Merkel hatte keine Wahl
Das wusste und weiss auch Angela Merkel. Vor kurzem Zeit noch die mächtigste Frau Europas, wird sie immer mehr isoliert. Dabei hatte sie gar keine andere Wahl, als die Grenze zu öffnen und dem Druck nach Obergrenzen standzuhalten. Hätte sie die Grenzen geschlossen, hätte man ihr die Rolle als Totengräberin der EU zugeschoben und es wären unbeherrschbare Situationen an den Grenzen entstanden, die explosiv geworden wären, ohne dass die Zugangswege damit hätten abgedichtet werden können.
Ein Vorwurf lautet, es habe kein Konzept bestanden für das „wir schaffen das“. Nur: wer hat denn überhaupt ein Konzept? Gibt es überhaupt ein Konzept angesichts der aktuellen Tragödie, wo sich jeden Tag neue Fragen stellen (aktuell: Bombardierung der syrischen Kurden durch die Türkei).
Milliarden für die Flüchtlingslager
Die lächerlichste Intention ist der diskutierte Rauswurf Griechenland aus dem Schengenvertrag.

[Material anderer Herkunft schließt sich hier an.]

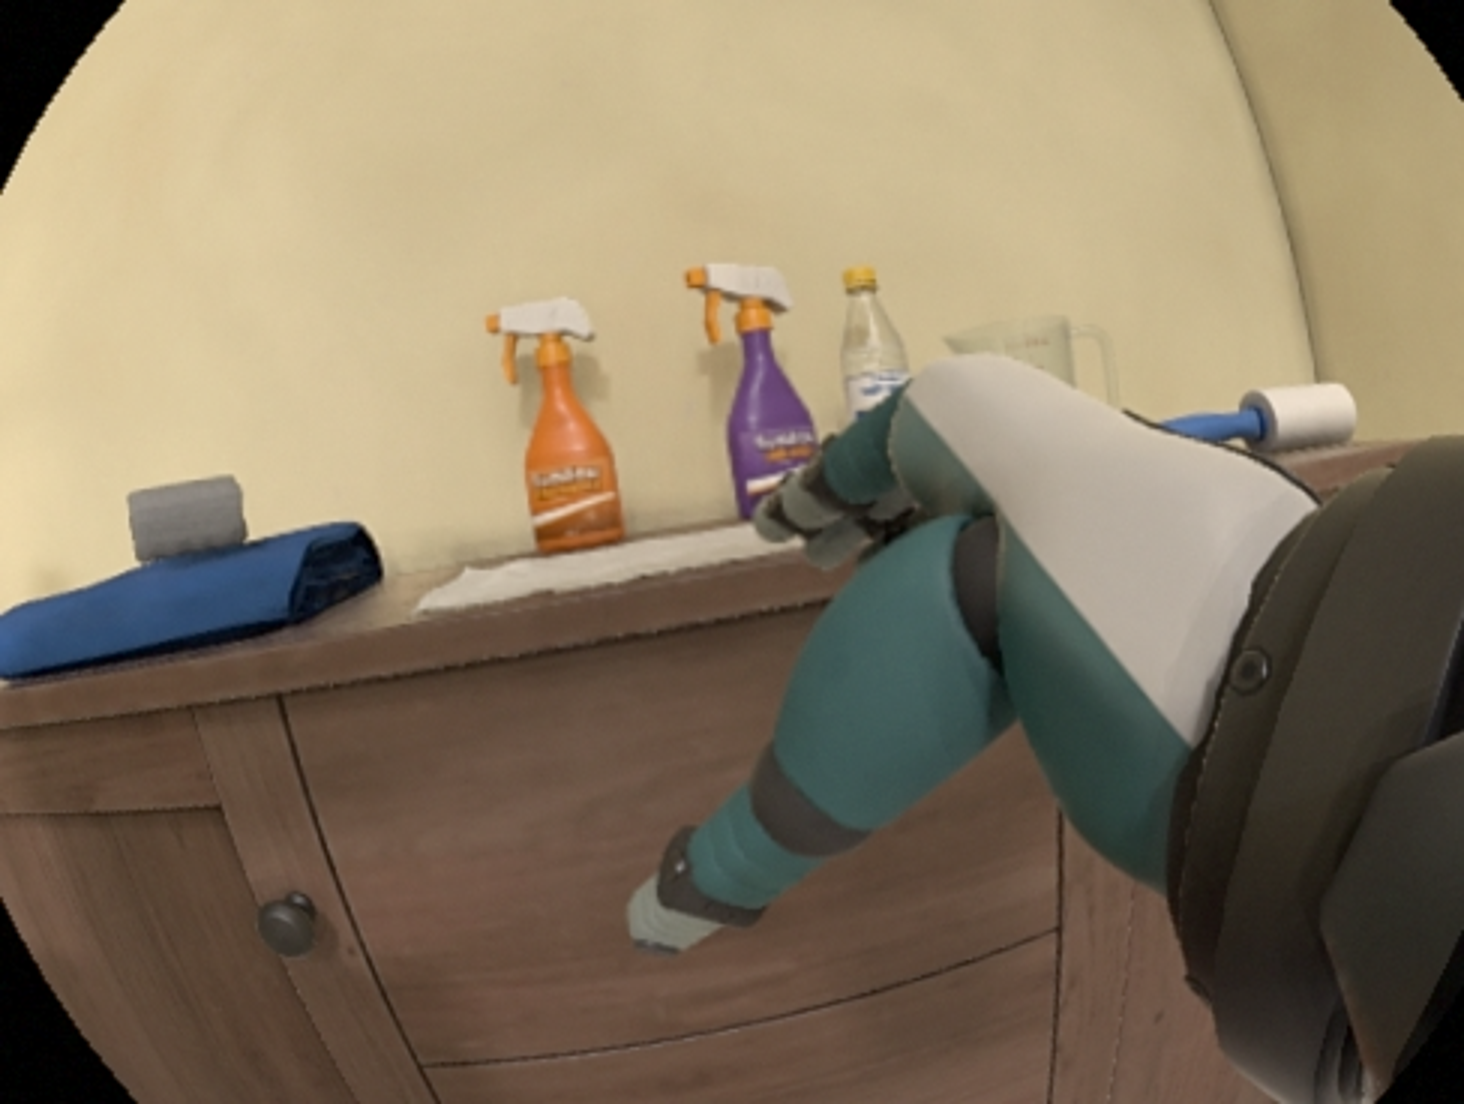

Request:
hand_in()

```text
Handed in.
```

Zum einen ist es unglaublich, dass Griechenland nun seit Jahren durch Finanzdiktate von IWF und Eurozone drangsaliert wird, und man von ihm gleichzeitig Anstrengungen erwartet, die es nicht leisten kann. Die Festung Europa ist gescheitert. Die Aussengrenzen der EU können militärisch auch mit einem Nato-Krieg gegen die Schlepper nicht gesichert werden, nimmt man nicht Tausende von Todesopfern in Kauf. Damit weniger Leute flüchten, braucht es Milliardenunterstützung in den Lagern in Jordanien, in Libanon und der Türkei, wo sich die übergrosse Mehrheit der Flüchtlinge aufhält. Gleichzeitig muss die Türkei von ihrem Krieg gegen die HDP und die PKK und neuerdings gegen Stellungen der PYD, der syrischen Kurden, durch die Nato und die USA abgehalten werden.
Schliesslich gibt es einen weiteren Fixpunkt, den John Kerry als einer der wenigen führenden westlichen Politiker seit zwei Jahren begriffen hat: Ohne Russen und ohne Iran gibt es weder einen Waffenstillstand noch einen Friedensplan in Syrien. Und vergessen wir nicht, Hauptleidtragende an der ganzen Tragödie sind auch die zivilen Kämpfer der ersten Stunde gegen Asad und ihre Vereinigung, von welchen niemand etwas wissen will und die nicht einmal einbezogen sind in die Genfer Gespräche.
Um auf den Beginn zurückzukommen: Wer auch gutgemeint die Trennung von Asyl- und Migrationsrecht in Frage stellt, begünstigt derzeit die Offensive der europäischen Rechten und der SVP in der Schweiz.